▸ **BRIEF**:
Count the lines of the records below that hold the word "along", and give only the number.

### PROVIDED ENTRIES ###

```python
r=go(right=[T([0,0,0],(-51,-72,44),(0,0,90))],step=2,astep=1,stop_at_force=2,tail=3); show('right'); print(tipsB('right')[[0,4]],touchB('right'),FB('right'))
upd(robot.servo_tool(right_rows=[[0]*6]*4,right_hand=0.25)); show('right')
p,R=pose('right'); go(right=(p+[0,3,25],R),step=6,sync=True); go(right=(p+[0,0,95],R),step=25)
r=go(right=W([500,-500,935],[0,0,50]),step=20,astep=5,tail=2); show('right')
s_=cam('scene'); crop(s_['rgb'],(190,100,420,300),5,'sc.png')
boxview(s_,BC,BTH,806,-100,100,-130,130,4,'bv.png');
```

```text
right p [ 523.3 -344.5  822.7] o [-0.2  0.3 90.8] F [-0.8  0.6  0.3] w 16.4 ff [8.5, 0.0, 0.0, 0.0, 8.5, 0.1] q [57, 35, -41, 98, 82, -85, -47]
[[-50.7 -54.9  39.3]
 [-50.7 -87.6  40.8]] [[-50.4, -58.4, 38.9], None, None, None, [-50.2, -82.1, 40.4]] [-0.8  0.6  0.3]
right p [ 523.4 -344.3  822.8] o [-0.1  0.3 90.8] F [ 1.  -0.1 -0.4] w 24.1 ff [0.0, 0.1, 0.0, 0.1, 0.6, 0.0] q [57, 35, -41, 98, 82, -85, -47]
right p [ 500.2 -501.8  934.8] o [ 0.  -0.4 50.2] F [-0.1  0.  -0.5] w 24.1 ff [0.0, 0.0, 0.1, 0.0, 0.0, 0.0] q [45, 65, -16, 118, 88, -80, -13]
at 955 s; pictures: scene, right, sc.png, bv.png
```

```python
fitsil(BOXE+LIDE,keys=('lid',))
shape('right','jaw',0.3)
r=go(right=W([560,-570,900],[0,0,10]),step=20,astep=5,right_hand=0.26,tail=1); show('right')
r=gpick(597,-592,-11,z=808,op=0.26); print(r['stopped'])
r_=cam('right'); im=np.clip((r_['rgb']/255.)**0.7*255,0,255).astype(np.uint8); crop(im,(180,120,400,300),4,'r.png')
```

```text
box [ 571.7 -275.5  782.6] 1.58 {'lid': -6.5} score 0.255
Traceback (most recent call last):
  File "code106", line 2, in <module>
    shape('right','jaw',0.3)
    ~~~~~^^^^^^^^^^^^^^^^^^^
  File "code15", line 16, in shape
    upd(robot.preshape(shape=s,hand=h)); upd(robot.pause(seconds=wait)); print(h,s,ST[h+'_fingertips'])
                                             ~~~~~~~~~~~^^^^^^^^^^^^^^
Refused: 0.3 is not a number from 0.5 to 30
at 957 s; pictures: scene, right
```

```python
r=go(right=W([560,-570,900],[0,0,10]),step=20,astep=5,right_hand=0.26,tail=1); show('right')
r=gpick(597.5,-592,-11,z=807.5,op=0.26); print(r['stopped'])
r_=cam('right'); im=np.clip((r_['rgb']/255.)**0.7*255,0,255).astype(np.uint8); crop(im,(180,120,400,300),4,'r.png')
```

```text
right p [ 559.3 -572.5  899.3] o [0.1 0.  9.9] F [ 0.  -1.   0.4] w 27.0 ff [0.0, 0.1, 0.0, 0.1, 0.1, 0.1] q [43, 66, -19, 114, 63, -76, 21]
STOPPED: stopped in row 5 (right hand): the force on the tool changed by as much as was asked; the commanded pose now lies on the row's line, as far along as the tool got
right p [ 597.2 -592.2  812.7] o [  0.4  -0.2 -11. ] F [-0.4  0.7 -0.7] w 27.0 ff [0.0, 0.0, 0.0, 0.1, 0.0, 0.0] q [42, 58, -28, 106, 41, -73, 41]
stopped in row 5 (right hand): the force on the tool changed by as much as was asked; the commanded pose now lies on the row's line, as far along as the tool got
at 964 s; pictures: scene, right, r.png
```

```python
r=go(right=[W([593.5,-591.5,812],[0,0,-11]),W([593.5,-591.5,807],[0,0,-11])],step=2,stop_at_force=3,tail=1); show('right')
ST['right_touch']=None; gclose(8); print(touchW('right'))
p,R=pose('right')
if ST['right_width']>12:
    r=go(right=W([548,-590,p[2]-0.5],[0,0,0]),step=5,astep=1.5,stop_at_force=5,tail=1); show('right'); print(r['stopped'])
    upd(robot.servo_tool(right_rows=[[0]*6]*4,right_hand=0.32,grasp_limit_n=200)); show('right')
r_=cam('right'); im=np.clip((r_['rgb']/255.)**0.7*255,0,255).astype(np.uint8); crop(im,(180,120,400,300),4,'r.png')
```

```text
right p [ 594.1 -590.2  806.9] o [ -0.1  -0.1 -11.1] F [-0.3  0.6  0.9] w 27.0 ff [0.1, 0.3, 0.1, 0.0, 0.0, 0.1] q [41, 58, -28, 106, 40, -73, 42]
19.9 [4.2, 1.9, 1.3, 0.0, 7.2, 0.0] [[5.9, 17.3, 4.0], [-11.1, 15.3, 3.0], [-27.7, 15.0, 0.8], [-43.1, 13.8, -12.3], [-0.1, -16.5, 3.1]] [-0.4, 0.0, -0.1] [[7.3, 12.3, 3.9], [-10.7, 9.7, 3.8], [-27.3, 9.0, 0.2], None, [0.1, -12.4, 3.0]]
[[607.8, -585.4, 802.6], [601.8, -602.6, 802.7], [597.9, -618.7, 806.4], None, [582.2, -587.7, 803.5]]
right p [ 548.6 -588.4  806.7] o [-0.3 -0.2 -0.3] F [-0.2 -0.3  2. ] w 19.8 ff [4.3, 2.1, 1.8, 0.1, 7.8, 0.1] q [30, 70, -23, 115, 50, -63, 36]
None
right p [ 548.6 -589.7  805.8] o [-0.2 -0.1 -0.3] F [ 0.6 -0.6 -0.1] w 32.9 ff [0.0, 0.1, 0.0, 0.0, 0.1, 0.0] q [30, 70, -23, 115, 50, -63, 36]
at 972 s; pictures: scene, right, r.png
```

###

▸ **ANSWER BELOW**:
2